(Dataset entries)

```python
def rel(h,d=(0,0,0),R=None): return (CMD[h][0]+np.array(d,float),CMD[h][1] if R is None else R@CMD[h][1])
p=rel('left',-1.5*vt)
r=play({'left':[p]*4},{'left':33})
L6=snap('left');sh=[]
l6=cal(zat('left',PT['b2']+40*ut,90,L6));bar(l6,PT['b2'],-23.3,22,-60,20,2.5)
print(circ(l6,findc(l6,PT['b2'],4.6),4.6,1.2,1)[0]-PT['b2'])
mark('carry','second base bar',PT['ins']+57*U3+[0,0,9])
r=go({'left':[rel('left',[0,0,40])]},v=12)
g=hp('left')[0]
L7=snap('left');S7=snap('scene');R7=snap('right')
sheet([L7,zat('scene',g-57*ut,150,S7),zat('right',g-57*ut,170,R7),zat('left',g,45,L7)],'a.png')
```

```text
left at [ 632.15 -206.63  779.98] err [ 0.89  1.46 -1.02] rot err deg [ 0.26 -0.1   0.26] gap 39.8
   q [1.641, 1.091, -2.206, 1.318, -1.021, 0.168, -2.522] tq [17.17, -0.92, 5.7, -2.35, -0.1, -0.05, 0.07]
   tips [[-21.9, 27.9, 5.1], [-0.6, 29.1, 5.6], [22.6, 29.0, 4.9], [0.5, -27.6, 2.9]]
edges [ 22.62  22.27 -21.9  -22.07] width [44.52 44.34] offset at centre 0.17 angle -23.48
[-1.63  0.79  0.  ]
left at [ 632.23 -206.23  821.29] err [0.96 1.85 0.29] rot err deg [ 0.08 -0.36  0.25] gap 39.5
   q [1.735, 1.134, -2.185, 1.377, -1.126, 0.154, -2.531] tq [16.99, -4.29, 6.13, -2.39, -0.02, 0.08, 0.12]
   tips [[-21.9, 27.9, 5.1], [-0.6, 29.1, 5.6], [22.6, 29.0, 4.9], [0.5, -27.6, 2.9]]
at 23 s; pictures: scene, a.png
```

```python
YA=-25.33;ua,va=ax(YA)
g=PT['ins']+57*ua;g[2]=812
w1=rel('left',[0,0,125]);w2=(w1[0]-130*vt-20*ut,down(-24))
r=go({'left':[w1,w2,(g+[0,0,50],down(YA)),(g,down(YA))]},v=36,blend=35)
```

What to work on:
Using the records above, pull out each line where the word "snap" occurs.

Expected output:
L6=snap('left');sh=[]
L7=snap('left');S7=snap('scene');R7=snap('right')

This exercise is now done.